Spot on I don't have MS's history, I'm a fairly honest guy and would never dream of robbing a bank however, the average guy doesn't really know how bad Microsoft is. Microsoft create jobs and if you watch Bush's state of the union address I'm sure that's what he'll mention after the "war" (read, need for oil) on terrorism (read oil rich countries).


Realistically, people actually don't care that much about M$, we do in our corner of the world and as we have to deal in IT circles everyday we see the unfair, anti-competitive ways. Most people unfortunately don't give two shits including attorney generals unless there is a real crime to investigate*. Given the questions that need to be asked about 9/11 and just haven't been by the general population or the media, I'm sure Microsoft planning a backdoor take over bid for all online transactions won't even raise an eye.


Sometimes I really wonder when America will wake up; given the obvious lies and deceit spun by the press and the government that most people educated to a normal level could see through, I'm sure it will be any day now but alas I've thought that for the last 5 years.


*The proof of a crime does not even mean that an investigation will take place, depends of serval factors including campain funds / can it be put down to a suicide or swimming accident.

Re:Future tense (2)

markmoss (301064) | more than 12 years ago | (#2919109)

>most of the letter refers to what Microsoft could possibly do in the future. I could possibly go out and rob a bank in the next week but does this mean the police should arrest me? If you have previously robbed banks you certainly can be arrested for acquiring guns, masks, and safecracking tools.

Or what may be more to the point where MS is concerned: their servers have already been cracked to the point where unknown third parties could have read out just about any data they wanted from MS's network.

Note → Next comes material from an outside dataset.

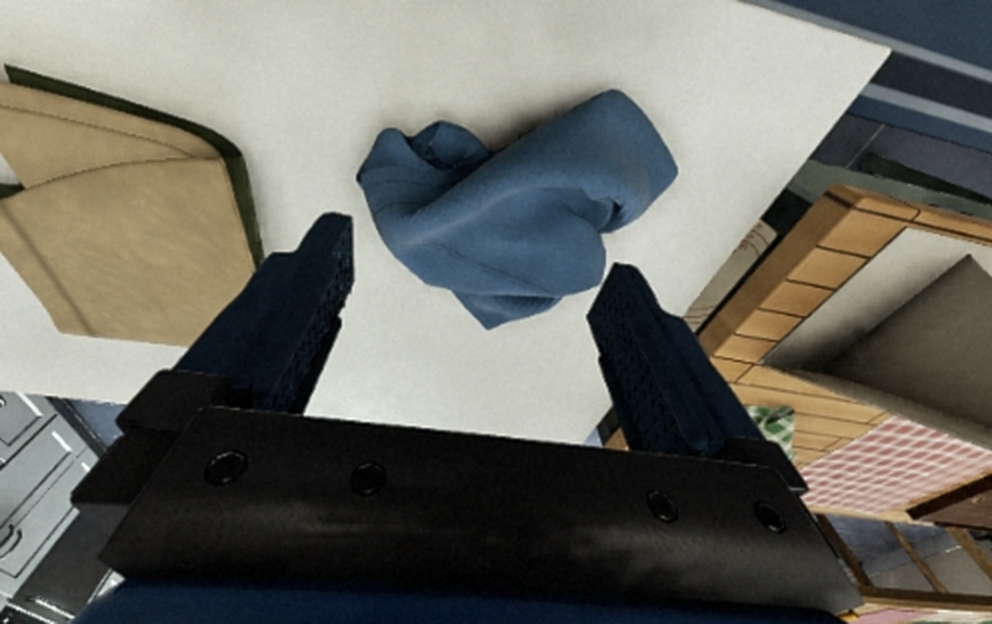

Therefore, whether or not MS promises to keep your data private is pretty much meaningless, because that's a promise they do not know how to keep.

Re:Future tense (2)

Mop (30370) | more than 12 years ago | (#2919199)

The letter refers to what Microsoft could possibly do in the future. I could possibly go out and rob a bank in the next week but does this mean the police should arrest me?
If you have a track record or robberies, and have built a tool which would allow you to rob 10000 banks in one single shot, well... the police should probably arrest you, indeed. I mean: even if you issued a public statement about not using this tool.

Against the law nonetheless.. (5, Insightful)

aphor (99965) | more than 12 years ago | (#2919228)

Regardless of whether Microsoft has been proven to abuse the power, there are laws which make it illegal to posess the ability to abuse the power. The idea comes from a legal term: "conflict of interest."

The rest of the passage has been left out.